Productive exhaustion has four characteristics. Temporality: it develops during intense engagement and resolves with rest. The worker feels tired, perhaps profoundly tired, but the tiredness responds to recovery. Recoverability: the depletion is primarily physical and cognitive, resources the organism can replenish through sleep, nutrition, social connection, and cognitive disengagement. Engagement trajectory: it does not erode the capacity for future engagement. The productively exhausted worker anticipates the next demanding period and is eager to engage after recovery. Volition: the intensity reflects genuine choice. The worker could stop but does not want to, because the work is satisfying in ways that justify its cost.
Compulsive exhaustion inverts each characteristic. It is chronic rather than episodic, persisting despite rest because structural conditions generating it remain unchanged. It damages the mechanisms of replenishment, not just depleting resources but degrading the capacity to replenish them. Its engagement trajectory is linear rather than cyclical, each cycle leaving the worker with diminished capacity for the next. And it is characterized by volition's absence: the worker cannot stop, engagement driven not by satisfaction but by the anxiety of not working.
Segal's trans-Atlantic flight captures the transition point. He noticed that "the exhilaration had drained out hours ago" and what remained was "the grinding compulsion of a person who had confused productivity with aliveness." The exhilaration was flow. What replaced it was compulsion. The transition happened within a single work session, and the transition point — when the internal signal shifted from "I want to keep going" to "I cannot stop" — is the clinical boundary this distinction operationalizes.

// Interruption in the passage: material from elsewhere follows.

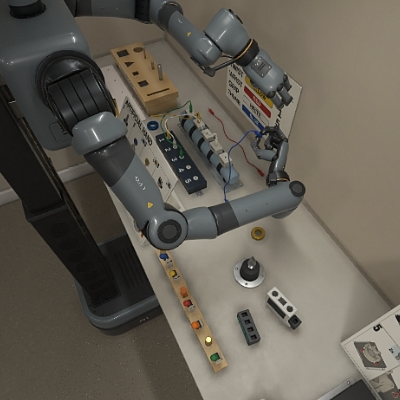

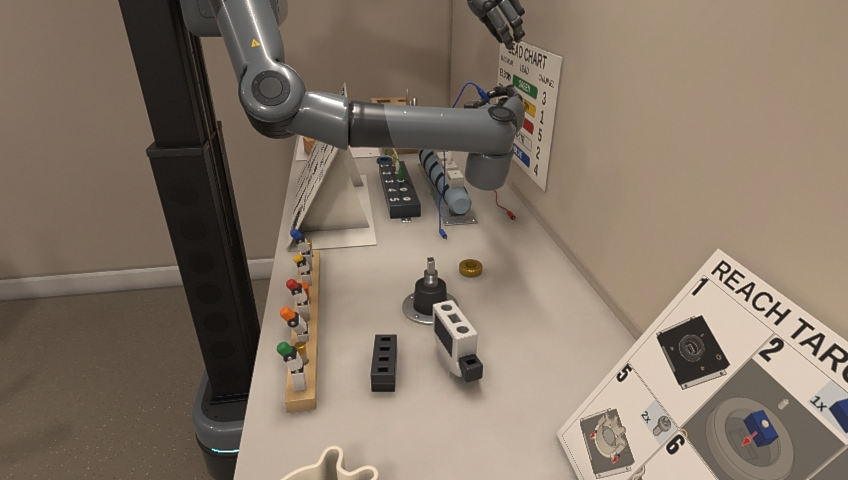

Four interim indicators distinguish the patterns with reasonable reliability while longitudinal data accumulates. Recovery response: does exhaustion diminish with genuine rest? Cognitive flexibility: does the worker retain the capacity to shift between tasks and generate creative solutions to novel problems? Emotional range: is full emotional experience present across life domains, or is affect flattened outside the work context? Boundary maintenance: can the worker maintain separations between work and non-work, or have the boundaries dissolved into the continuous availability of productive engagement?
The organizational implication is that assessing AI-augmented workers requires capacities no dashboard can provide. The four indicators require sustained, attentive, relationally embedded observation. Which is to say: they require a manager, colleague, or mentor who knows the worker well enough to notice when enthusiasm has shifted from chosen engagement to compulsive persistence. This form of relational knowledge is what algorithmic wellness monitoring cannot substitute for.
The distinction extends the flow research tradition — Csikszentmihalyi's characterization of optimal experience — by introducing the specific conditions under which flow-like engagement can progress into compulsive persistence without the worker recognizing the transition.
The indicators draw on clinical observation from Segal's documentation in You On AI of the Trivandrum training and his own work patterns, supplemented by the Berkeley study's documentation of task seepage and the broader occupational health literature on recovery.
Same external appearance. Both patterns produce similar output and similar MBI scores, requiring relational rather than algorithmic detection.
Four diagnostic indicators. Recovery response, cognitive flexibility, emotional range, and boundary maintenance distinguish the patterns.
Transition is a point, not a gradient. The shift from "I want to keep going" to "I cannot stop" is discrete and often unnoticed by the worker.
Organizational design determines outcome. The same tool produces productive exhaustion under adequate recovery structures and compulsive exhaustion when recovery is colonized.
Clinical implication. Productive exhaustion responds to rest; compulsive exhaustion requires structural intervention.